​Emergency

If acute onset vomiting and/or diarrhoea in the context of dehydration unable to be managed hydration at home and/or electrolyte disturbances is present or suspected, please refer the patient to the emergency department (via ambulance if necessary) or seek emergency medical advice via phone to on-call consultant/registrar.

When public outpatient services are not routinely provided

  • Anaemia or iron deficiency secondary to haematological, renal, dietary, physiological or gynaecological cause.
  • Intentional weight loss or body dysmorphia.
  • Isolated low serum ferritin without anaemia, nutritional or weight concerns.
  • Normochromic, normocytic anaemia with normal iron studies.
  • Weight loss in the neonatal period (referral should be made to paediatrician).

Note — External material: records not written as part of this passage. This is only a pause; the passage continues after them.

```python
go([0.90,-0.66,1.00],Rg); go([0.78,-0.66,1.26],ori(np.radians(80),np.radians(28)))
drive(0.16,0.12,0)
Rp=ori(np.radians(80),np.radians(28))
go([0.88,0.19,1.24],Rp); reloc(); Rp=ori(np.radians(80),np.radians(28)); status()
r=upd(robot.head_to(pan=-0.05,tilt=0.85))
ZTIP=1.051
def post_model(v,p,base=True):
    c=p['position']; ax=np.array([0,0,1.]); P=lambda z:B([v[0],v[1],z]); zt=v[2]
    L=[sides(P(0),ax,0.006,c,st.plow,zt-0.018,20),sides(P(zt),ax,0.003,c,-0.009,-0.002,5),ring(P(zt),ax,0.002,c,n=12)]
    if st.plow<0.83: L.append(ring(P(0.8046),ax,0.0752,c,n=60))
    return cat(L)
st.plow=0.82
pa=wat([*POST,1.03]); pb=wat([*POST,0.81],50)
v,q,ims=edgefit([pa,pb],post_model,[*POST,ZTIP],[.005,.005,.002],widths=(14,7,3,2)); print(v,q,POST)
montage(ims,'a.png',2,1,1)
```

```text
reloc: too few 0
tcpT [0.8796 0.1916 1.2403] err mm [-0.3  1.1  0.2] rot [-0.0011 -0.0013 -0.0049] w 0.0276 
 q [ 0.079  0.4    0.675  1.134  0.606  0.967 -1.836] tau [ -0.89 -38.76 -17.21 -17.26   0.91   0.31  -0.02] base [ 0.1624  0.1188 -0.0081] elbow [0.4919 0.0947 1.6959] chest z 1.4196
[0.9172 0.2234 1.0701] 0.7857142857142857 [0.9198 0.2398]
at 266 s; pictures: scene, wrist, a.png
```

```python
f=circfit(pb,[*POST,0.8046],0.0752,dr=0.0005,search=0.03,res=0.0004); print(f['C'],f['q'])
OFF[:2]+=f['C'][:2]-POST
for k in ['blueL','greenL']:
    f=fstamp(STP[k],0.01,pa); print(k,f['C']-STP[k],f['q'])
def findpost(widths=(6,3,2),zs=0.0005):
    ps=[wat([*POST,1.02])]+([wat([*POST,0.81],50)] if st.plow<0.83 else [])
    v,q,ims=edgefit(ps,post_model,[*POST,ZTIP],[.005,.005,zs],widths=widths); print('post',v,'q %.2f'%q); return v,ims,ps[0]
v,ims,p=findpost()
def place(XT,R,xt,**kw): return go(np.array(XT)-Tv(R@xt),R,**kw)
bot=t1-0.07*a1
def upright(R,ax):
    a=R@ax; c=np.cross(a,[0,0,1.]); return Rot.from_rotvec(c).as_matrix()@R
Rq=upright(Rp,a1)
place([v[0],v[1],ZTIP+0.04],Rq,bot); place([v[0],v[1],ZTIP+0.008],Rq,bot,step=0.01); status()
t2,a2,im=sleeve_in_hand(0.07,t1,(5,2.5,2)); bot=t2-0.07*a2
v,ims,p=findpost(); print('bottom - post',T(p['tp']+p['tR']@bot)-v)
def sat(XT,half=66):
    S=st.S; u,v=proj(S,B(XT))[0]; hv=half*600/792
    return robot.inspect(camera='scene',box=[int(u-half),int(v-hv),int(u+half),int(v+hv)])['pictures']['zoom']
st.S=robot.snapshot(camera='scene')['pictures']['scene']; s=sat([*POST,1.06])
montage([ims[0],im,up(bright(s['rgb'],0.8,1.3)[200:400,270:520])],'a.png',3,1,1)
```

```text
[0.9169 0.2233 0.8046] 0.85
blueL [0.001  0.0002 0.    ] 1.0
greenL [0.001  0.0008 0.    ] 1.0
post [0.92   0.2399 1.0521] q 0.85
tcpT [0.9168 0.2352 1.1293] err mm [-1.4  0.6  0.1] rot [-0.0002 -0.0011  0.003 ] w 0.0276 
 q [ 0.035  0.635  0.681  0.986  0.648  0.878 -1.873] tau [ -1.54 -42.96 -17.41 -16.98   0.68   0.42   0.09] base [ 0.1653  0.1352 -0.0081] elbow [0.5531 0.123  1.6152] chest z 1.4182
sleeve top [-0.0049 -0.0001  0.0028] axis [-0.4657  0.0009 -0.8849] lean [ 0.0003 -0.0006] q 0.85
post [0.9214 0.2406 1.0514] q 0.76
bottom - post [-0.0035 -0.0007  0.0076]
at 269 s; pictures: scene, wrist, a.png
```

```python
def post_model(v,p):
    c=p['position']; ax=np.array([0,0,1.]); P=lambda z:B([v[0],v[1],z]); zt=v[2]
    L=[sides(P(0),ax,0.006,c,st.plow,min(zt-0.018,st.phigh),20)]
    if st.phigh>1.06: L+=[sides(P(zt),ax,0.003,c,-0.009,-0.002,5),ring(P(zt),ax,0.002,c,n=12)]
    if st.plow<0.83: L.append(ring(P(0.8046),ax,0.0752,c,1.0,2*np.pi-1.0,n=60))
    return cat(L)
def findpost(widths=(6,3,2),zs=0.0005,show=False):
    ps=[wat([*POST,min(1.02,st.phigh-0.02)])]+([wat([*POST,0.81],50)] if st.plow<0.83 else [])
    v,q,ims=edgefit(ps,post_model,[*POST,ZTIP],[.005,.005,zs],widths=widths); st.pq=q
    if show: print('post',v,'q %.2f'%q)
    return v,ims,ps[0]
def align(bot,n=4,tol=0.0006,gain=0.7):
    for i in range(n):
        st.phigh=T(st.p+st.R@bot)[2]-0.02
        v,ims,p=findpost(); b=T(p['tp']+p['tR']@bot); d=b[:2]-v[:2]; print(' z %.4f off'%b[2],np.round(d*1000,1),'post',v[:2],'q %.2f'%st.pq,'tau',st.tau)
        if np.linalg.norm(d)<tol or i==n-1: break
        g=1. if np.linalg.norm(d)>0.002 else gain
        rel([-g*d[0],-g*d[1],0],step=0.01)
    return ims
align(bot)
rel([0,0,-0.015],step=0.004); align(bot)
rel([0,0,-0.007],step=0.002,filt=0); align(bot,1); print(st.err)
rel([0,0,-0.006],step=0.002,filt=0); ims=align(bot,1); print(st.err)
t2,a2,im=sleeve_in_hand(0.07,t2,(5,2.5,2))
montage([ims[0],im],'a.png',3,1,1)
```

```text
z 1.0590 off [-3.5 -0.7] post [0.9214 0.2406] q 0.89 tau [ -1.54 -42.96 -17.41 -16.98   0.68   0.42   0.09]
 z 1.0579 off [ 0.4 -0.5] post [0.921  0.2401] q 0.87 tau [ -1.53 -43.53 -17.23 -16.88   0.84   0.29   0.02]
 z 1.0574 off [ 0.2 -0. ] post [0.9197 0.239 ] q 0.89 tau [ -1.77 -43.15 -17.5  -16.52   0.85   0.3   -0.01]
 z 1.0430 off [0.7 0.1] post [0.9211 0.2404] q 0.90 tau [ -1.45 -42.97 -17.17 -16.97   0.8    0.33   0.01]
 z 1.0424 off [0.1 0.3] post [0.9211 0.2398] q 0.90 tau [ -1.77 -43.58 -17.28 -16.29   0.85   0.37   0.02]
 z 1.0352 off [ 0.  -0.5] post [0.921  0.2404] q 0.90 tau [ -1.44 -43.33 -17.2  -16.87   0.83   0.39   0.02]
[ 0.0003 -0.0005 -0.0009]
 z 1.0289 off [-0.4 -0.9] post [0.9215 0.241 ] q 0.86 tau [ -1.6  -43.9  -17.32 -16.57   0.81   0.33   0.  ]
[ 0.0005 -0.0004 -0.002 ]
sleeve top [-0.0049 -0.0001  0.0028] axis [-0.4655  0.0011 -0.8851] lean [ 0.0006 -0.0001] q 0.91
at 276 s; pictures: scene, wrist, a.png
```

Criteria to access public outpatient services

CategoryCriteria
Category 1
Recommended to be seen within 30 calendar days.
  • ≥ 5% unexplained weight loss in past 1 month or ≥ 10% unexplained weight loss in past 6 months with any of the following:
  • Severe, unexplained iron deficiency anaemia (Hb < 90).
Category 2
Recommended to be seen within 90 calendar days.
  • Child or infant whose current weight or rate of weight gain is significantly below that expected for age and sex, or if weight has decreased ≥ 2 major percentile lines despite paediatric dietetic intervention for nutrition support, (referral should be made from paediatrician.
  • Recurrent, unexplained iron deficiency with or without anaemia, despite appropriate trial of oral iron therapy. See Royal Children’s Hospital Melbourne guidelines on oral iron replacement.
  • Recurrent vitamin B12 deficiency.

Information to include within a referral

Required

  • Reason for referral.
  • Details of the presenting condition including duration of symptoms.
  • Provisional diagnosis.
  • Patient health summary (such as relevant medical history, relevant investigations, current medications and dosages, immunisations, allergies and/or adverse reactions), including specifically:
    • weight loss (amount and timeframe)
    • ‘Blue Book’, growth charts or any recent growth measurements
    • full blood count (FBC)
    • haematinics (iron studies, red blood cell count, folate, active vitamin B12 – holotranscobalamin), if suspicious of malabsorption, child has a restricted dietary intake, vegan or vegetarian diet
    • coeliac serology: tissue transglutaminase IgA (TTG IgA), total IgA (where possible) with or without anti-endomysial antibody (EMA), if infant is on solids or feeds contain gluten
    • faecal multiplex PCR
    • stool MCS, ova cysts parasites (OCP).

If available

  • Paediatrician report.
  • Urinalysis, microscopy and culture (especially infants < 12 months of age, as occult urinary tract infection can present with slow weight gain).
  • Electrolytes, urea and creatinine (EUC).
  • Thyroid stimulating hormone (TSH).
  • Liver function test results.
  • Random glucose.
  • Presence of fat globules and/or fatty acid crystals on stool microscopy.
  • Faecal elastase.
  • C-reactive protein (CRP).
  • Erythrocyte sedimentation rate (ESR).
  • Faecal calprotectin result (in children aged ≥ 4 years).
  • If the patient identifies as Aboriginal and/or Torres Strait Islander.
  • If the patient is considered ‘at risk’ and/or among a vulnerable, disadvantaged or priority population.
  • If the patient is suitable for virtual care or telehealth.
  • If the patient has special needs or requires reasonable adjustments to be made.
  • If the patient requires an interpreter (if so, list preferred language).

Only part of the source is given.